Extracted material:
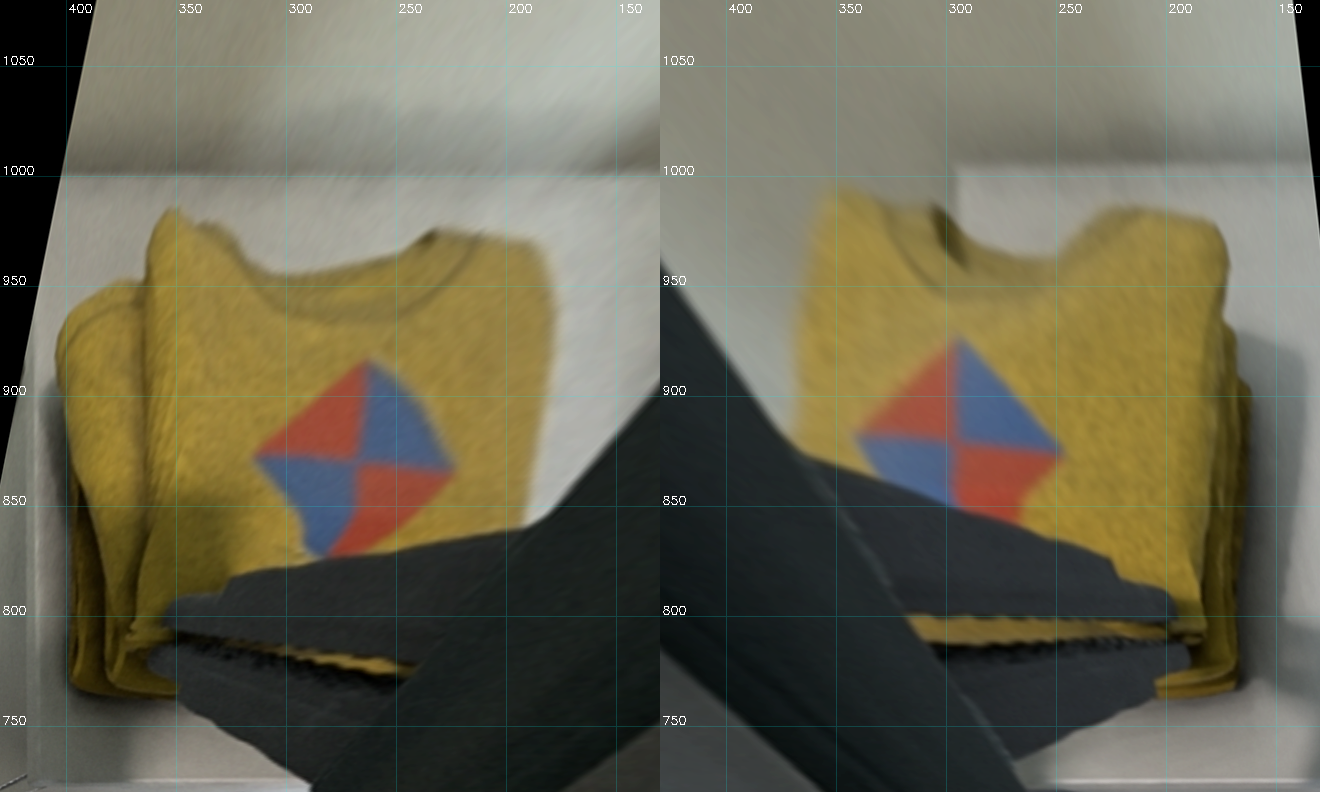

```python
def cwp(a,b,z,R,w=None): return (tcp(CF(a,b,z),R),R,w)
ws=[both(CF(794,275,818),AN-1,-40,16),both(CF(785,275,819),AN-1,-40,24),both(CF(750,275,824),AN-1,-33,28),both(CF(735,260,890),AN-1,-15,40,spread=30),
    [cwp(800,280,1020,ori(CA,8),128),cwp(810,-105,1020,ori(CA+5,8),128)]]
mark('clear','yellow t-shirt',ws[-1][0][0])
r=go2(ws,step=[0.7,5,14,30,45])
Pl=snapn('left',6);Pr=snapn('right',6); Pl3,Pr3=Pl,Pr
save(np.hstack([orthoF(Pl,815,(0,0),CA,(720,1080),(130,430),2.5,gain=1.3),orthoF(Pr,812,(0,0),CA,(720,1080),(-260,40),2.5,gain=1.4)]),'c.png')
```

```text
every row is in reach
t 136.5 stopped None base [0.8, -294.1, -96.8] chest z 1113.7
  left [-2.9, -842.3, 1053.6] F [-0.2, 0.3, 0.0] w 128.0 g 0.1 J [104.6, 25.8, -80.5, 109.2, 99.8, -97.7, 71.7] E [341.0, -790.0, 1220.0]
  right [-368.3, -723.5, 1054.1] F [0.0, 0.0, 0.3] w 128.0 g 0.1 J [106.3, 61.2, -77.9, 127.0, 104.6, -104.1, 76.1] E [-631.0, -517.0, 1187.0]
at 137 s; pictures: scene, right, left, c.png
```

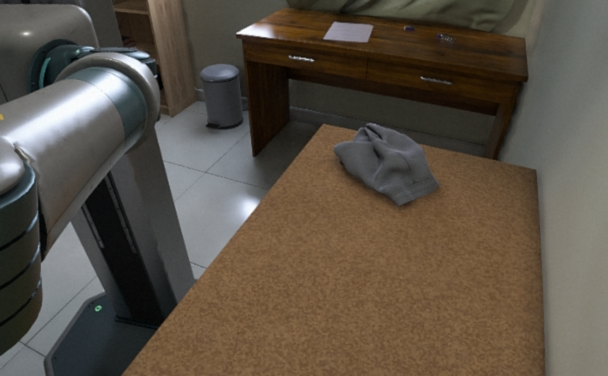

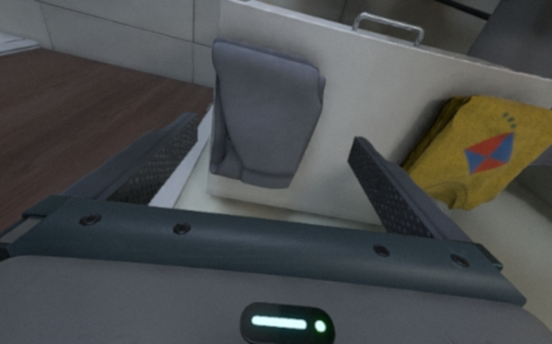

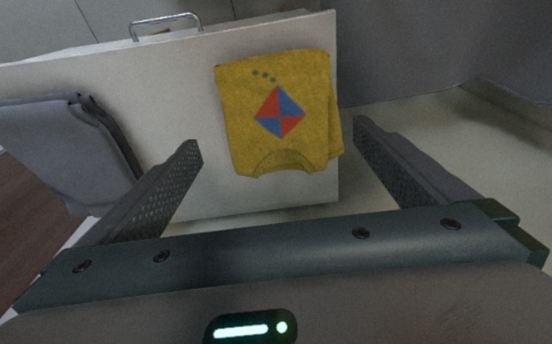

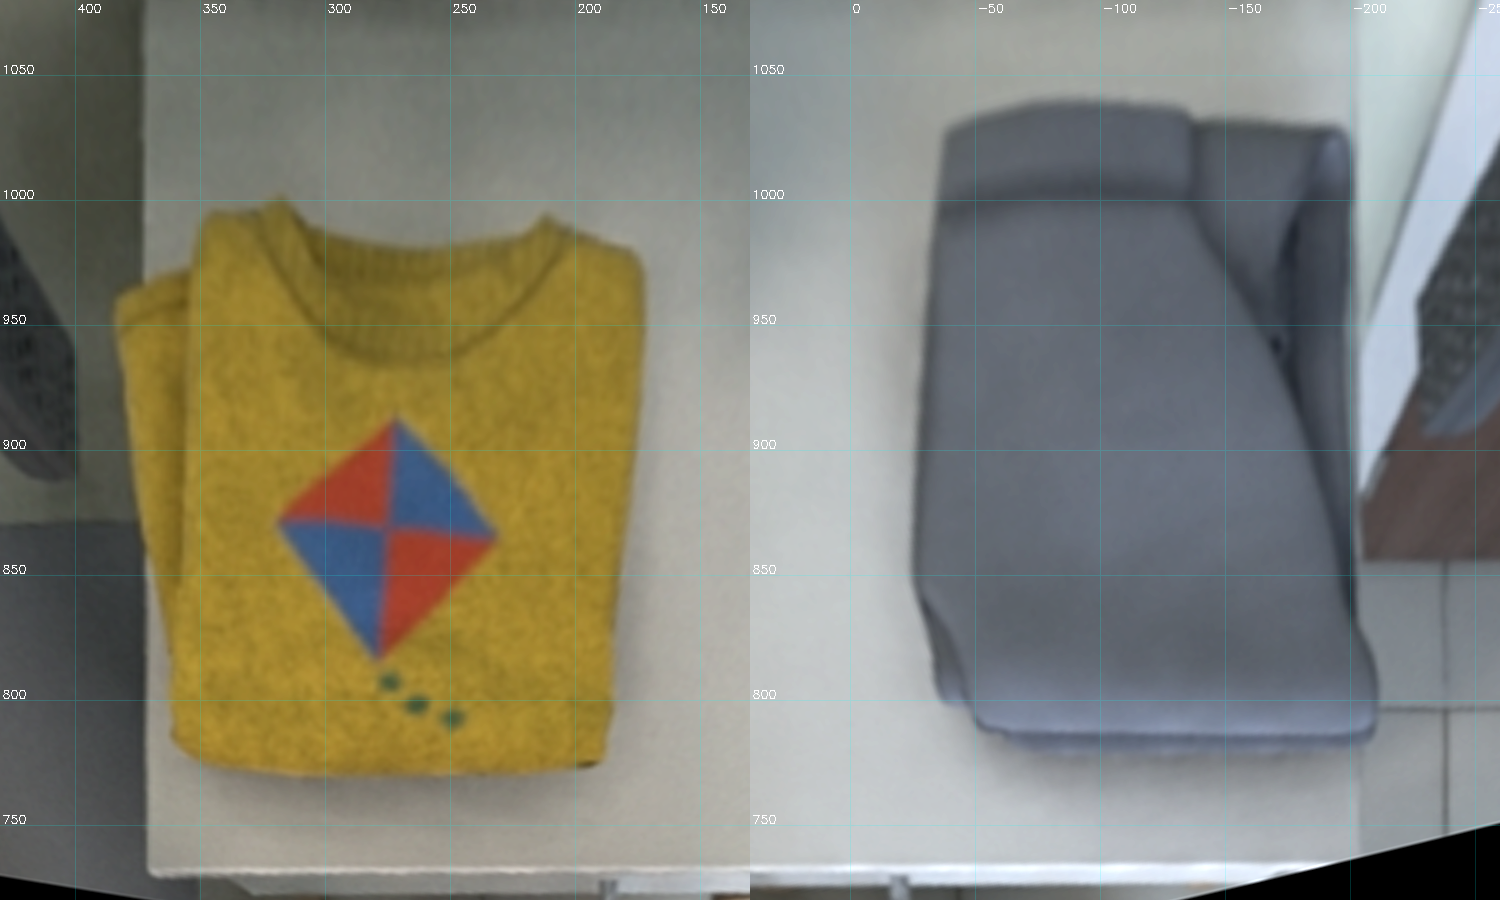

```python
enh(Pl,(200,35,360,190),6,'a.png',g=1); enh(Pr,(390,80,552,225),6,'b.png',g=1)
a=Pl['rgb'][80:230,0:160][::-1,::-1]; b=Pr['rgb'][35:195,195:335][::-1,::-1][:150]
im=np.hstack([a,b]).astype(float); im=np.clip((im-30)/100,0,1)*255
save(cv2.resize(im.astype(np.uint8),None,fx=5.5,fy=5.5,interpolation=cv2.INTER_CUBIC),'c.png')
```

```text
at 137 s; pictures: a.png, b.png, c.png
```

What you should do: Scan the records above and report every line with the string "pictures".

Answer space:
at 137 s; pictures: scene, right, left, c.png
at 137 s; pictures: a.png, b.png, c.png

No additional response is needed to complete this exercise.